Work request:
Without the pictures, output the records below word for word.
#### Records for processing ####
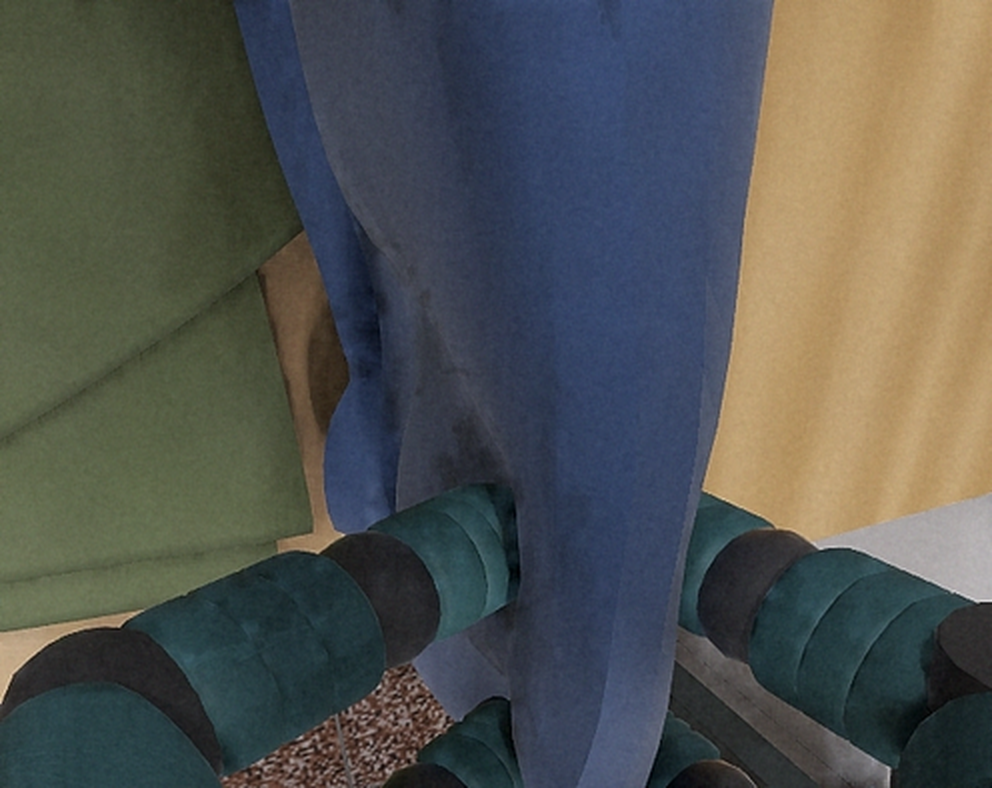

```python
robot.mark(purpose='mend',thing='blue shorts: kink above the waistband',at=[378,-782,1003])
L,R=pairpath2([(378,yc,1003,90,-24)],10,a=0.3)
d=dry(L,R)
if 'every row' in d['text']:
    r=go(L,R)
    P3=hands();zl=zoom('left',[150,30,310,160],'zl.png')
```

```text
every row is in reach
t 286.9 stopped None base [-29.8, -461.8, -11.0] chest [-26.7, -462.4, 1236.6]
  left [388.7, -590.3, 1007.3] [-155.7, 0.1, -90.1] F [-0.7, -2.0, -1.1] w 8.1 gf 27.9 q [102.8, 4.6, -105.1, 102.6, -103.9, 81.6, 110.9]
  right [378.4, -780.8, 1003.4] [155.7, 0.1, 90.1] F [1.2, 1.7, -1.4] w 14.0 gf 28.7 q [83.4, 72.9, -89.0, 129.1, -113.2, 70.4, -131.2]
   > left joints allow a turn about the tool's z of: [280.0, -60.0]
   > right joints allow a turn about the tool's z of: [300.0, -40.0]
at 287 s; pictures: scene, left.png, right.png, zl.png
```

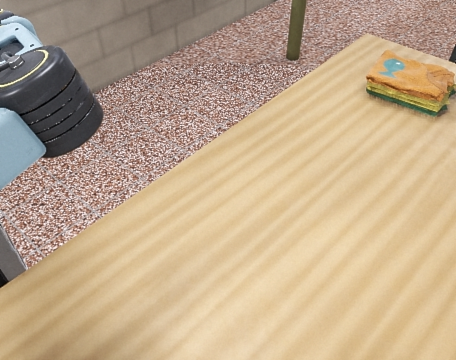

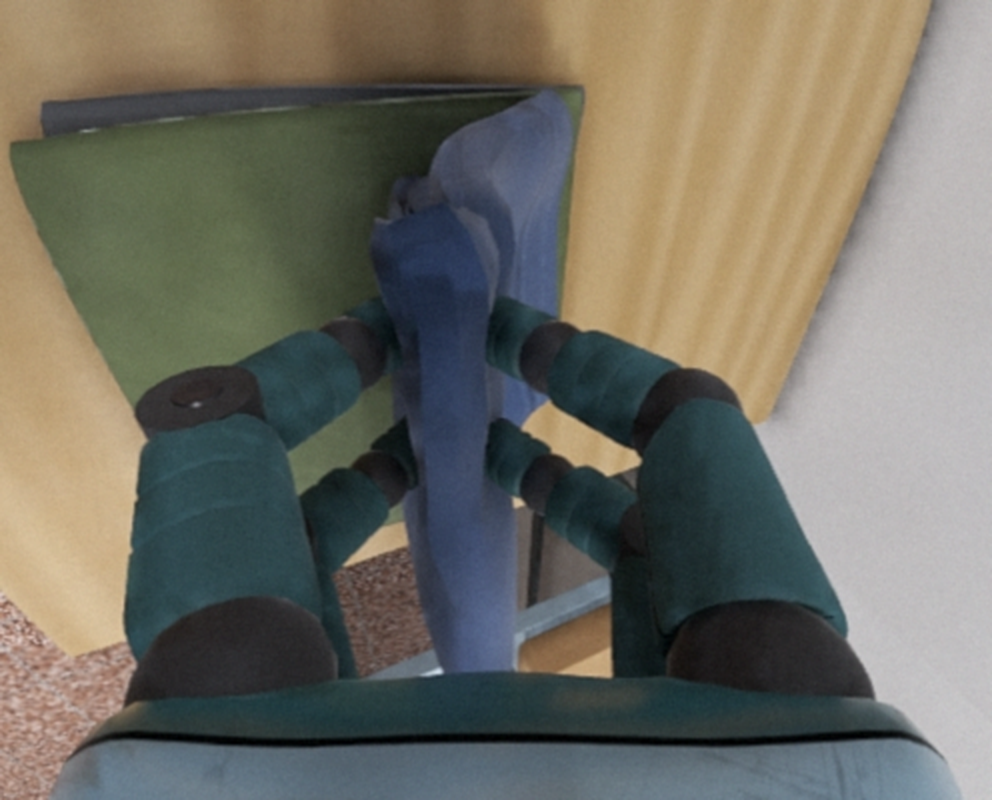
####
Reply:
```python
robot.mark(purpose='mend',thing='blue shorts: kink above the waistband',at=[378,-782,1003])
L,R=pairpath2([(378,yc,1003,90,-24)],10,a=0.3)
d=dry(L,R)
if 'every row' in d['text']:
    r=go(L,R)
    P3=hands();zl=zoom('left',[150,30,310,160],'zl.png')
```

```text
every row is in reach
t 286.9 stopped None base [-29.8, -461.8, -11.0] chest [-26.7, -462.4, 1236.6]
  left [388.7, -590.3, 1007.3] [-155.7, 0.1, -90.1] F [-0.7, -2.0, -1.1] w 8.1 gf 27.9 q [102.8, 4.6, -105.1, 102.6, -103.9, 81.6, 110.9]
  right [378.4, -780.8, 1003.4] [155.7, 0.1, 90.1] F [1.2, 1.7, -1.4] w 14.0 gf 28.7 q [83.4, 72.9, -89.0, 129.1, -113.2, 70.4, -131.2]
   > left joints allow a turn about the tool's z of: [280.0, -60.0]
   > right joints allow a turn about the tool's z of: [300.0, -40.0]
at 287 s; pictures: scene, left.png, right.png, zl.png
```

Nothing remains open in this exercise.